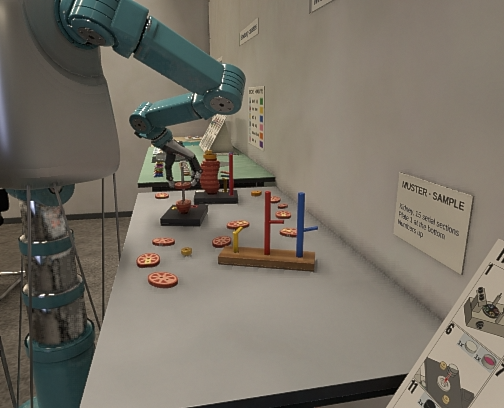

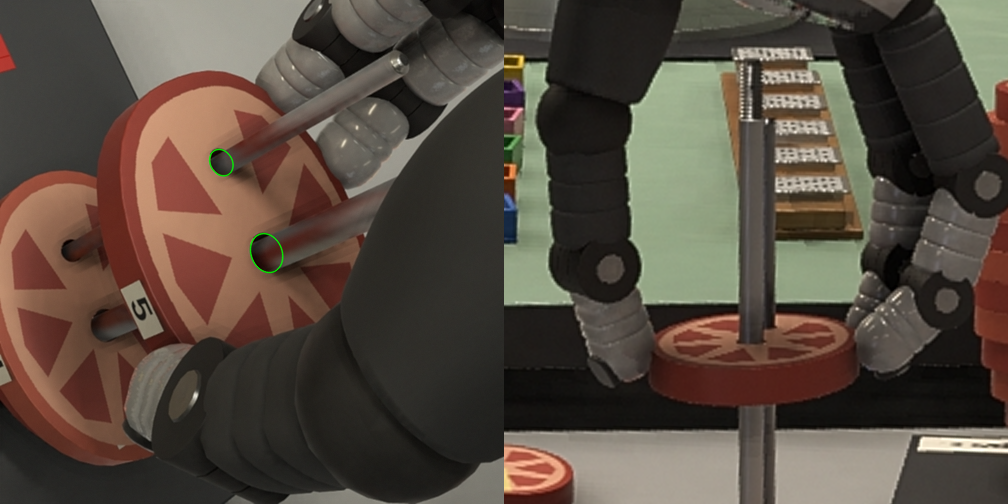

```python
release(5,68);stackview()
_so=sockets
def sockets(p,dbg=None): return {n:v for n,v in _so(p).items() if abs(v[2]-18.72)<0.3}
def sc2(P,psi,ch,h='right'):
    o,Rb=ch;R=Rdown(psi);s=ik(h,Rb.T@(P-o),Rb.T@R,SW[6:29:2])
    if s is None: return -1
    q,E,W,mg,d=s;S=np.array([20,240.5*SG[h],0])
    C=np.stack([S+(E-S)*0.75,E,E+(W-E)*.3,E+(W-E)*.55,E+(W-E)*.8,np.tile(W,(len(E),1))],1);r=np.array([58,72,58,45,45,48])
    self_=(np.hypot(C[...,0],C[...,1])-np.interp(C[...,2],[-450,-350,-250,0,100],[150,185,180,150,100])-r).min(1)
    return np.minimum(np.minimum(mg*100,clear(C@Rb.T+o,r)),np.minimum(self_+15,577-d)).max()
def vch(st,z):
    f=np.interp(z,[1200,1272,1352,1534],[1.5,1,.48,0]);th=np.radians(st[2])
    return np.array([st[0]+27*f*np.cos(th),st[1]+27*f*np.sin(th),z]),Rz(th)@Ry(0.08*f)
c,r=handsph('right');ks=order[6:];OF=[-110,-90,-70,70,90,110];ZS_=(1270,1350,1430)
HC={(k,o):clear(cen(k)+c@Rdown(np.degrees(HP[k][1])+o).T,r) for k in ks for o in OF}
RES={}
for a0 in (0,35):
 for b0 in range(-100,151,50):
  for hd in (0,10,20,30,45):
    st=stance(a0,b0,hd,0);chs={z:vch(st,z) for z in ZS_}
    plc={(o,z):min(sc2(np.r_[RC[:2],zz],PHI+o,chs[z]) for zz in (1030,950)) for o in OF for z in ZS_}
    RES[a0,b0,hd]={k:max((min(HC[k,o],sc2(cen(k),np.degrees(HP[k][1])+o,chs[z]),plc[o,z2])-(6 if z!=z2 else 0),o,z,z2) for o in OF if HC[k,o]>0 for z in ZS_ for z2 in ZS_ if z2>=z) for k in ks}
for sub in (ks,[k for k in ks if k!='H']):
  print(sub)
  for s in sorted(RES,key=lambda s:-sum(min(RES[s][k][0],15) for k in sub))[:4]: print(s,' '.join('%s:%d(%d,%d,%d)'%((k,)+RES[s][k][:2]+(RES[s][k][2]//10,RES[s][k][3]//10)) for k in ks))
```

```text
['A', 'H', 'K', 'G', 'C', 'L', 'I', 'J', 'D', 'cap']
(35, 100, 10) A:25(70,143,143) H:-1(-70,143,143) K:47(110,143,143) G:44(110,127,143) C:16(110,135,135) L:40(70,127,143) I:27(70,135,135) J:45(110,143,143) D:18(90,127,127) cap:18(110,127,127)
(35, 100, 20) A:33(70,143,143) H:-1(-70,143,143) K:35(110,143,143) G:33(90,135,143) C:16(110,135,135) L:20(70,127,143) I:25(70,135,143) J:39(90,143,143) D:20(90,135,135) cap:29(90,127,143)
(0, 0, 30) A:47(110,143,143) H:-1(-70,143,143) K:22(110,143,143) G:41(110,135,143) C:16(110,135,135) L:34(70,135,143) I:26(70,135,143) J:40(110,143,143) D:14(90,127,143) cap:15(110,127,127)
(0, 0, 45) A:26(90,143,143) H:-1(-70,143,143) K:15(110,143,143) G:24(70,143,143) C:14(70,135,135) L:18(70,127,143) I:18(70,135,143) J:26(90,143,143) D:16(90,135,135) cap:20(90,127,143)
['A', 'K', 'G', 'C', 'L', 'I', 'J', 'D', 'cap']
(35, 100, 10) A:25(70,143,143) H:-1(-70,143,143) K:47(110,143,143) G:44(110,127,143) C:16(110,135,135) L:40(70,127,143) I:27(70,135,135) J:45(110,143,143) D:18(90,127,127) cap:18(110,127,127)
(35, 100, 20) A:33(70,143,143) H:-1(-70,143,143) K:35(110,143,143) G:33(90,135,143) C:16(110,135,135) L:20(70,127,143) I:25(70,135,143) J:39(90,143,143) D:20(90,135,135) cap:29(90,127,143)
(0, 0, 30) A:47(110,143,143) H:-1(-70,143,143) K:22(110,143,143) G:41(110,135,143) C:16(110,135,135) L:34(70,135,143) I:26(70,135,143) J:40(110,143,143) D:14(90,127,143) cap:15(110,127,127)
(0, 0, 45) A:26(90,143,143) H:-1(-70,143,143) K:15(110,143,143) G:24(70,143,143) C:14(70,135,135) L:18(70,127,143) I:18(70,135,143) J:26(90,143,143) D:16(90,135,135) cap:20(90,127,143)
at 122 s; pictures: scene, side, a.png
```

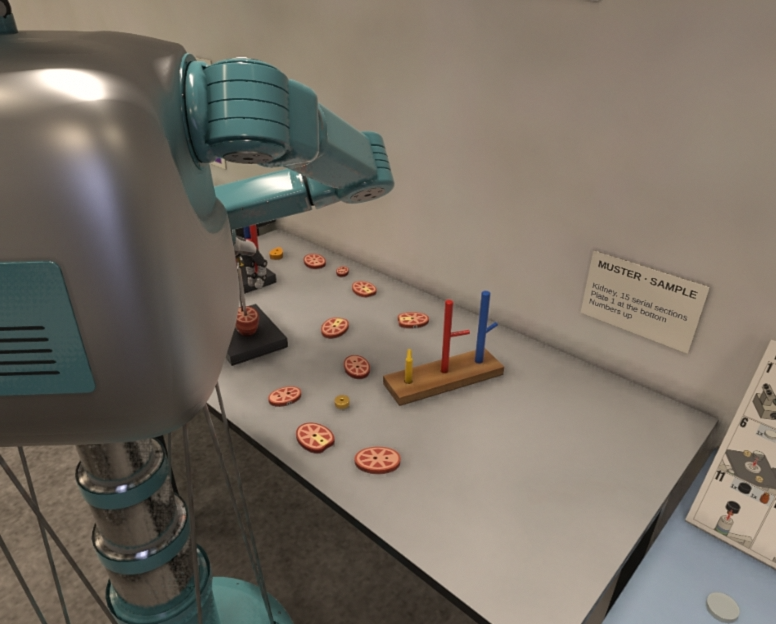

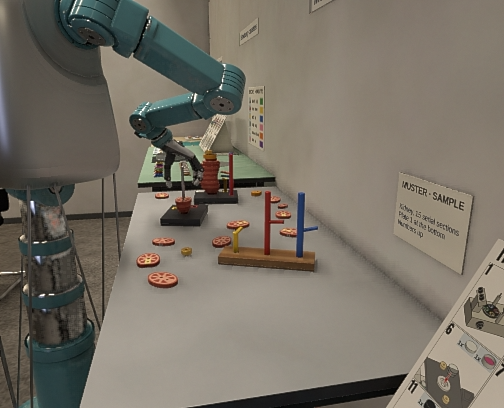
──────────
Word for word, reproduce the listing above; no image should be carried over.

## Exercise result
```python
release(5,68);stackview()
_so=sockets
def sockets(p,dbg=None): return {n:v for n,v in _so(p).items() if abs(v[2]-18.72)<0.3}
def sc2(P,psi,ch,h='right'):
    o,Rb=ch;R=Rdown(psi);s=ik(h,Rb.T@(P-o),Rb.T@R,SW[6:29:2])
    if s is None: return -1
    q,E,W,mg,d=s;S=np.array([20,240.5*SG[h],0])
    C=np.stack([S+(E-S)*0.75,E,E+(W-E)*.3,E+(W-E)*.55,E+(W-E)*.8,np.tile(W,(len(E),1))],1);r=np.array([58,72,58,45,45,48])
    self_=(np.hypot(C[...,0],C[...,1])-np.interp(C[...,2],[-450,-350,-250,0,100],[150,185,180,150,100])-r).min(1)
    return np.minimum(np.minimum(mg*100,clear(C@Rb.T+o,r)),np.minimum(self_+15,577-d)).max()
def vch(st,z):
    f=np.interp(z,[1200,1272,1352,1534],[1.5,1,.48,0]);th=np.radians(st[2])
    return np.array([st[0]+27*f*np.cos(th),st[1]+27*f*np.sin(th),z]),Rz(th)@Ry(0.08*f)
c,r=handsph('right');ks=order[6:];OF=[-110,-90,-70,70,90,110];ZS_=(1270,1350,1430)
HC={(k,o):clear(cen(k)+c@Rdown(np.degrees(HP[k][1])+o).T,r) for k in ks for o in OF}
RES={}
for a0 in (0,35):
 for b0 in range(-100,151,50):
  for hd in (0,10,20,30,45):
    st=stance(a0,b0,hd,0);chs={z:vch(st,z) for z in ZS_}
    plc={(o,z):min(sc2(np.r_[RC[:2],zz],PHI+o,chs[z]) for zz in (1030,950)) for o in OF for z in ZS_}
    RES[a0,b0,hd]={k:max((min(HC[k,o],sc2(cen(k),np.degrees(HP[k][1])+o,chs[z]),plc[o,z2])-(6 if z!=z2 else 0),o,z,z2) for o in OF if HC[k,o]>0 for z in ZS_ for z2 in ZS_ if z2>=z) for k in ks}
for sub in (ks,[k for k in ks if k!='H']):
  print(sub)
  for s in sorted(RES,key=lambda s:-sum(min(RES[s][k][0],15) for k in sub))[:4]: print(s,' '.join('%s:%d(%d,%d,%d)'%((k,)+RES[s][k][:2]+(RES[s][k][2]//10,RES[s][k][3]//10)) for k in ks))
```

```text
['A', 'H', 'K', 'G', 'C', 'L', 'I', 'J', 'D', 'cap']
(35, 100, 10) A:25(70,143,143) H:-1(-70,143,143) K:47(110,143,143) G:44(110,127,143) C:16(110,135,135) L:40(70,127,143) I:27(70,135,135) J:45(110,143,143) D:18(90,127,127) cap:18(110,127,127)
(35, 100, 20) A:33(70,143,143) H:-1(-70,143,143) K:35(110,143,143) G:33(90,135,143) C:16(110,135,135) L:20(70,127,143) I:25(70,135,143) J:39(90,143,143) D:20(90,135,135) cap:29(90,127,143)
(0, 0, 30) A:47(110,143,143) H:-1(-70,143,143) K:22(110,143,143) G:41(110,135,143) C:16(110,135,135) L:34(70,135,143) I:26(70,135,143) J:40(110,143,143) D:14(90,127,143) cap:15(110,127,127)
(0, 0, 45) A:26(90,143,143) H:-1(-70,143,143) K:15(110,143,143) G:24(70,143,143) C:14(70,135,135) L:18(70,127,143) I:18(70,135,143) J:26(90,143,143) D:16(90,135,135) cap:20(90,127,143)
['A', 'K', 'G', 'C', 'L', 'I', 'J', 'D', 'cap']
(35, 100, 10) A:25(70,143,143) H:-1(-70,143,143) K:47(110,143,143) G:44(110,127,143) C:16(110,135,135) L:40(70,127,143) I:27(70,135,135) J:45(110,143,143) D:18(90,127,127) cap:18(110,127,127)
(35, 100, 20) A:33(70,143,143) H:-1(-70,143,143) K:35(110,143,143) G:33(90,135,143) C:16(110,135,135) L:20(70,127,143) I:25(70,135,143) J:39(90,143,143) D:20(90,135,135) cap:29(90,127,143)
(0, 0, 30) A:47(110,143,143) H:-1(-70,143,143) K:22(110,143,143) G:41(110,135,143) C:16(110,135,135) L:34(70,135,143) I:26(70,135,143) J:40(110,143,143) D:14(90,127,143) cap:15(110,127,127)
(0, 0, 45) A:26(90,143,143) H:-1(-70,143,143) K:15(110,143,143) G:24(70,143,143) C:14(70,135,135) L:18(70,127,143) I:18(70,135,143) J:26(90,143,143) D:16(90,135,135) cap:20(90,127,143)
at 122 s; pictures: scene, side, a.png
```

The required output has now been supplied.